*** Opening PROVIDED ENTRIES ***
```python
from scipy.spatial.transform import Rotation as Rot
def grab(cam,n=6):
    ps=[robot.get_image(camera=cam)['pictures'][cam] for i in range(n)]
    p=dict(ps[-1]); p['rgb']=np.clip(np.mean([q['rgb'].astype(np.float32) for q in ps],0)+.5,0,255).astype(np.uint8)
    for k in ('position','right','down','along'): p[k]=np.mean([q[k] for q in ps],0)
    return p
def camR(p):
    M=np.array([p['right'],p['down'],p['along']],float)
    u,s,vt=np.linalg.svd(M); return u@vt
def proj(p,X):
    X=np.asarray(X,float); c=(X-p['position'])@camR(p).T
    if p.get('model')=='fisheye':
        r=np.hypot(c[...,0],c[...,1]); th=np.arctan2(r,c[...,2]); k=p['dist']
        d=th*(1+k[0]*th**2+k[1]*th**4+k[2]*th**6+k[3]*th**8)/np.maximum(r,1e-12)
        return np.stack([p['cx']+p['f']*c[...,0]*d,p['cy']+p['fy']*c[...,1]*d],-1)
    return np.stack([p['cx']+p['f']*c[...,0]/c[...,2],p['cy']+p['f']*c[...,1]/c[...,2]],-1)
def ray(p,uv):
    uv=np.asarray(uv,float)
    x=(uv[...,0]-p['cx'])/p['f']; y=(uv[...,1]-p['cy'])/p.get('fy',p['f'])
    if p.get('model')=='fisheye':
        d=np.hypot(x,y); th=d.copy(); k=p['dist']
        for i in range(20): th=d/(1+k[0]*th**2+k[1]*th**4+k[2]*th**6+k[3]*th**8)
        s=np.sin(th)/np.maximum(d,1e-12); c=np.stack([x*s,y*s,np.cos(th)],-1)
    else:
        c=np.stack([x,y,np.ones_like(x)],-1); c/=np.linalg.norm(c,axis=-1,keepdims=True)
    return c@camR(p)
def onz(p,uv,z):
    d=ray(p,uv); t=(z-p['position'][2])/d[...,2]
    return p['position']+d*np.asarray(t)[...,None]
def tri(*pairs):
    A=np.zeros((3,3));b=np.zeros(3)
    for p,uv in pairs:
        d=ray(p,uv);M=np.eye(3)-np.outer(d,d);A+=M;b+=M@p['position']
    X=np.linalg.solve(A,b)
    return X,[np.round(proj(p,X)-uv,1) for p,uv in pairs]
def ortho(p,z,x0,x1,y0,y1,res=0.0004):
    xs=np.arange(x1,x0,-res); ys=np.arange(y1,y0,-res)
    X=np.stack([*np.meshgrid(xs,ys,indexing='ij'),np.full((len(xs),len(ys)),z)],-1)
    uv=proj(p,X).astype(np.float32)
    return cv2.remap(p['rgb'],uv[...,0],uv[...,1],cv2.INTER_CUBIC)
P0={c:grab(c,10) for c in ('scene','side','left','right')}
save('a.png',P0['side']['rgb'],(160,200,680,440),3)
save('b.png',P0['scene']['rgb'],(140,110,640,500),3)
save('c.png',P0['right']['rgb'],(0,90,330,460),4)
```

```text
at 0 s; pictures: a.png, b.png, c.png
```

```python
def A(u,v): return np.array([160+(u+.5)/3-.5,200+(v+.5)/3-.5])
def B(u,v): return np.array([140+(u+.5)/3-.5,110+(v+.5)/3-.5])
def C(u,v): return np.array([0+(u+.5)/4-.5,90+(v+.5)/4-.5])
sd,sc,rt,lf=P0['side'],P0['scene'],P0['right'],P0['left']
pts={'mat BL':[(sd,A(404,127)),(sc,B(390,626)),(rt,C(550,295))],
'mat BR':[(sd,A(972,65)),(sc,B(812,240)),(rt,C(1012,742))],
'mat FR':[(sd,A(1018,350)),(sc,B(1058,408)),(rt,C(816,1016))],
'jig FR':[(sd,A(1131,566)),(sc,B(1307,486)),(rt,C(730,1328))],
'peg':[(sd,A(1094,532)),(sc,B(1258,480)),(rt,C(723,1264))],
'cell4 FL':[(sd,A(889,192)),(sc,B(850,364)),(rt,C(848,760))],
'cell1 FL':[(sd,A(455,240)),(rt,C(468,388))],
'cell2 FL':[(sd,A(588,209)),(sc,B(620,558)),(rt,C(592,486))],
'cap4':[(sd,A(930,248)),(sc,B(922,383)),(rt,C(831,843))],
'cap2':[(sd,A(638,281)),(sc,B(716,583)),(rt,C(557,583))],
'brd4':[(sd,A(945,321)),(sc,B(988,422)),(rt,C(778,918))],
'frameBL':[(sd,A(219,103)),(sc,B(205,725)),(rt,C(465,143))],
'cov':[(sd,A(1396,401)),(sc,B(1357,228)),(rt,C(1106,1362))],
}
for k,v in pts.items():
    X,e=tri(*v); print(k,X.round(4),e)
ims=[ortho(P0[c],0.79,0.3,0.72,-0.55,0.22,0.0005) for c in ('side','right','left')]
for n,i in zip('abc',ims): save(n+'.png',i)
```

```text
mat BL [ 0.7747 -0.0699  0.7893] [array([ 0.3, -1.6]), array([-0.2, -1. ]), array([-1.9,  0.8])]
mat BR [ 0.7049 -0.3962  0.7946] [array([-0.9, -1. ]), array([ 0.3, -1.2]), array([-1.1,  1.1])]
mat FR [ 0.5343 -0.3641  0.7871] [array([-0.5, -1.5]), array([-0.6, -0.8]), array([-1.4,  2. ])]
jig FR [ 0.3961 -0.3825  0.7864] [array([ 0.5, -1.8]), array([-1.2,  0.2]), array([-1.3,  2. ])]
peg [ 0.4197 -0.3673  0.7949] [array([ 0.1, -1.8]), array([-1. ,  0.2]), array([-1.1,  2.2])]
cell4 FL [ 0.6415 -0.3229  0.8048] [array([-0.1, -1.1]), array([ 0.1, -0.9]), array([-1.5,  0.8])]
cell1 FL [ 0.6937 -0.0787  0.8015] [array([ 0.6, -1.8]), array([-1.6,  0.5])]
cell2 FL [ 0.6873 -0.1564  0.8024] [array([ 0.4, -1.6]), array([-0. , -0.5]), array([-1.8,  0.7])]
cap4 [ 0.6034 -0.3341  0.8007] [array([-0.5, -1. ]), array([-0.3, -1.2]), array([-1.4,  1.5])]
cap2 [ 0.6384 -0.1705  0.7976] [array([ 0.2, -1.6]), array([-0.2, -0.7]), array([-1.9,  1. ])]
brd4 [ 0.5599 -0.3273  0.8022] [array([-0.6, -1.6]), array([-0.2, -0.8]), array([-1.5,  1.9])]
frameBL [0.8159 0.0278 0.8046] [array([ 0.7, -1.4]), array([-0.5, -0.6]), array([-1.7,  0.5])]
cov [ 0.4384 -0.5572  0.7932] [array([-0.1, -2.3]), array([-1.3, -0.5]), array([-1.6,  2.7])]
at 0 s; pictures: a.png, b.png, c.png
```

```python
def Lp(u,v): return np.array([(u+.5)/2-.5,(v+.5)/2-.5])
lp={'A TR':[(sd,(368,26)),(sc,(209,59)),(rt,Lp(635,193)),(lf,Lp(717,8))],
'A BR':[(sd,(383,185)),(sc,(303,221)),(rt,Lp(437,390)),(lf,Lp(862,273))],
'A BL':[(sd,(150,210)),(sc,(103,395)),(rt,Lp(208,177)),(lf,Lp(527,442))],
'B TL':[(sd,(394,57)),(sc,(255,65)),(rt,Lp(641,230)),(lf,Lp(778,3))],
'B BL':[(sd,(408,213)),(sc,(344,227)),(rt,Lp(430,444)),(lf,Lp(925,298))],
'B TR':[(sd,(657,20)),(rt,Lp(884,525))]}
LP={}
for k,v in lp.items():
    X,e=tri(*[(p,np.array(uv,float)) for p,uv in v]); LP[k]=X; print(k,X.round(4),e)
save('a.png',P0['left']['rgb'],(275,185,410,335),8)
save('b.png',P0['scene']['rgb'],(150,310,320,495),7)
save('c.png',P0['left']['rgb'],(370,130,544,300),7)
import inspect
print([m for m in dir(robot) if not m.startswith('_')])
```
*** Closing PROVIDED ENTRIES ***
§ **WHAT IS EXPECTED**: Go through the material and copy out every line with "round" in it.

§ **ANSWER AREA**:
    return X,[np.round(proj(p,X)-uv,1) for p,uv in pairs]
    X,e=tri(*v); print(k,X.round(4),e)
    X,e=tri(*[(p,np.array(uv,float)) for p,uv in v]); LP[k]=X; print(k,X.round(4),e)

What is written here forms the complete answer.